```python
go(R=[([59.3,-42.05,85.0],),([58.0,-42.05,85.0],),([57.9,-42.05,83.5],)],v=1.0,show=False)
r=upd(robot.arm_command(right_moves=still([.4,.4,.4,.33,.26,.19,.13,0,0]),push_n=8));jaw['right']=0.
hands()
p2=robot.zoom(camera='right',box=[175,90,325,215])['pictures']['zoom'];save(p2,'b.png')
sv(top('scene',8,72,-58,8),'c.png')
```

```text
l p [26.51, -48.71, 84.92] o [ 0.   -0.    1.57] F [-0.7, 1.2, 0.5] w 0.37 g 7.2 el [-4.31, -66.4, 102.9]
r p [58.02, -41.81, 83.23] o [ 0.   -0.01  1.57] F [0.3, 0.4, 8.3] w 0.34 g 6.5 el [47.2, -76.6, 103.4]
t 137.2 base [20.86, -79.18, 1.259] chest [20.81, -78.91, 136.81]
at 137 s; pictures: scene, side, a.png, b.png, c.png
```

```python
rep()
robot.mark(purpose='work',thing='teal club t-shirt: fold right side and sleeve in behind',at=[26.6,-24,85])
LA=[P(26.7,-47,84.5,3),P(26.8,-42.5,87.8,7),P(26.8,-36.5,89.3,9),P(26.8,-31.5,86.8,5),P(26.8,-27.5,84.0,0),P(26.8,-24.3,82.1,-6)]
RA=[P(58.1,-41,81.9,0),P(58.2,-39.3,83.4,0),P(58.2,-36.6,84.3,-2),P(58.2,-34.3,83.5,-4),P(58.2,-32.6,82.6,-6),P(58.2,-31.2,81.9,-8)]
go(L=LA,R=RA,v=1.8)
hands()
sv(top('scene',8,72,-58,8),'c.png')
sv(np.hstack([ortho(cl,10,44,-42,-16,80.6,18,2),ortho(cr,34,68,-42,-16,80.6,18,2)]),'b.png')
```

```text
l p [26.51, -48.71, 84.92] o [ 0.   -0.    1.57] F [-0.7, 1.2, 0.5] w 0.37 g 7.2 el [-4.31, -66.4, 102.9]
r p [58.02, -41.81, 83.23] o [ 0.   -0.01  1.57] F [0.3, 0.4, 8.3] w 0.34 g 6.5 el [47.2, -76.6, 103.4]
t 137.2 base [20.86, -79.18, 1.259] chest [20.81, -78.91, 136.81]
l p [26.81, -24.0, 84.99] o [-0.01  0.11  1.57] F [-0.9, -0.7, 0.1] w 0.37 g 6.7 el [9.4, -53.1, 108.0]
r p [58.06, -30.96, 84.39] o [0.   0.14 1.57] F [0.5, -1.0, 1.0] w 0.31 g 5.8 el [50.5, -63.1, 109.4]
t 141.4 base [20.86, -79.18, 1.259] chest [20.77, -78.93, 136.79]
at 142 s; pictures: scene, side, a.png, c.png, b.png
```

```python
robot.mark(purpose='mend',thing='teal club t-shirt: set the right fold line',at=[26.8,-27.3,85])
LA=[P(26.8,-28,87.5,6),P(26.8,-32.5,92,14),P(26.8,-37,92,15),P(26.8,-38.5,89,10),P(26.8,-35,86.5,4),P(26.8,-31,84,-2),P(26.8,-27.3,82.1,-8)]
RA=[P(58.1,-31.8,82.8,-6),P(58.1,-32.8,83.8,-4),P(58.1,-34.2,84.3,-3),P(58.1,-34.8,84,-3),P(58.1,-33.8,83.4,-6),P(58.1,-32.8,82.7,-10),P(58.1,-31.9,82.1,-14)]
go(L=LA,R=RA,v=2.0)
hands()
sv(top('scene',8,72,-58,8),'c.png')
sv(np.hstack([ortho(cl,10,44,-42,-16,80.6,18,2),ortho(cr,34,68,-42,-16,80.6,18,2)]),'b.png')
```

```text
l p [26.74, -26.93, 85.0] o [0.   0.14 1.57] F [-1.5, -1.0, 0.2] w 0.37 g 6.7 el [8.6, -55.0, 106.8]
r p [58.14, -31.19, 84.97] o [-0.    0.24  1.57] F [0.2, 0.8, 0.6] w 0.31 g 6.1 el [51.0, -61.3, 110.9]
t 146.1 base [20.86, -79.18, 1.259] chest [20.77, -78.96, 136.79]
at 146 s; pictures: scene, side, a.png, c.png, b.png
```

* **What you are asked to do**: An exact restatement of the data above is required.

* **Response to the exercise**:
```python
go(R=[([59.3,-42.05,85.0],),([58.0,-42.05,85.0],),([57.9,-42.05,83.5],)],v=1.0,show=False)
r=upd(robot.arm_command(right_moves=still([.4,.4,.4,.33,.26,.19,.13,0,0]),push_n=8));jaw['right']=0.
hands()
p2=robot.zoom(camera='right',box=[175,90,325,215])['pictures']['zoom'];save(p2,'b.png')
sv(top('scene',8,72,-58,8),'c.png')
```

```text
l p [26.51, -48.71, 84.92] o [ 0.   -0.    1.57] F [-0.7, 1.2, 0.5] w 0.37 g 7.2 el [-4.31, -66.4, 102.9]
r p [58.02, -41.81, 83.23] o [ 0.   -0.01  1.57] F [0.3, 0.4, 8.3] w 0.34 g 6.5 el [47.2, -76.6, 103.4]
t 137.2 base [20.86, -79.18, 1.259] chest [20.81, -78.91, 136.81]
at 137 s; pictures: scene, side, a.png, b.png, c.png
```

```python
rep()
robot.mark(purpose='work',thing='teal club t-shirt: fold right side and sleeve in behind',at=[26.6,-24,85])
LA=[P(26.7,-47,84.5,3),P(26.8,-42.5,87.8,7),P(26.8,-36.5,89.3,9),P(26.8,-31.5,86.8,5),P(26.8,-27.5,84.0,0),P(26.8,-24.3,82.1,-6)]
RA=[P(58.1,-41,81.9,0),P(58.2,-39.3,83.4,0),P(58.2,-36.6,84.3,-2),P(58.2,-34.3,83.5,-4),P(58.2,-32.6,82.6,-6),P(58.2,-31.2,81.9,-8)]
go(L=LA,R=RA,v=1.8)
hands()
sv(top('scene',8,72,-58,8),'c.png')
sv(np.hstack([ortho(cl,10,44,-42,-16,80.6,18,2),ortho(cr,34,68,-42,-16,80.6,18,2)]),'b.png')
```

```text
l p [26.51, -48.71, 84.92] o [ 0.   -0.    1.57] F [-0.7, 1.2, 0.5] w 0.37 g 7.2 el [-4.31, -66.4, 102.9]
r p [58.02, -41.81, 83.23] o [ 0.   -0.01  1.57] F [0.3, 0.4, 8.3] w 0.34 g 6.5 el [47.2, -76.6, 103.4]
t 137.2 base [20.86, -79.18, 1.259] chest [20.81, -78.91, 136.81]
l p [26.81, -24.0, 84.99] o [-0.01  0.11  1.57] F [-0.9, -0.7, 0.1] w 0.37 g 6.7 el [9.4, -53.1, 108.0]
r p [58.06, -30.96, 84.39] o [0.   0.14 1.57] F [0.5, -1.0, 1.0] w 0.31 g 5.8 el [50.5, -63.1, 109.4]
t 141.4 base [20.86, -79.18, 1.259] chest [20.77, -78.93, 136.79]
at 142 s; pictures: scene, side, a.png, c.png, b.png
```

```python
robot.mark(purpose='mend',thing='teal club t-shirt: set the right fold line',at=[26.8,-27.3,85])
LA=[P(26.8,-28,87.5,6),P(26.8,-32.5,92,14),P(26.8,-37,92,15),P(26.8,-38.5,89,10),P(26.8,-35,86.5,4),P(26.8,-31,84,-2),P(26.8,-27.3,82.1,-8)]
RA=[P(58.1,-31.8,82.8,-6),P(58.1,-32.8,83.8,-4),P(58.1,-34.2,84.3,-3),P(58.1,-34.8,84,-3),P(58.1,-33.8,83.4,-6),P(58.1,-32.8,82.7,-10),P(58.1,-31.9,82.1,-14)]
go(L=LA,R=RA,v=2.0)
hands()
sv(top('scene',8,72,-58,8),'c.png')
sv(np.hstack([ortho(cl,10,44,-42,-16,80.6,18,2),ortho(cr,34,68,-42,-16,80.6,18,2)]),'b.png')
```

```text
l p [26.74, -26.93, 85.0] o [0.   0.14 1.57] F [-1.5, -1.0, 0.2] w 0.37 g 6.7 el [8.6, -55.0, 106.8]
r p [58.14, -31.19, 84.97] o [-0.    0.24  1.57] F [0.2, 0.8, 0.6] w 0.31 g 6.1 el [51.0, -61.3, 110.9]
t 146.1 base [20.86, -79.18, 1.259] chest [20.77, -78.96, 136.79]
at 146 s; pictures: scene, side, a.png, c.png, b.png
```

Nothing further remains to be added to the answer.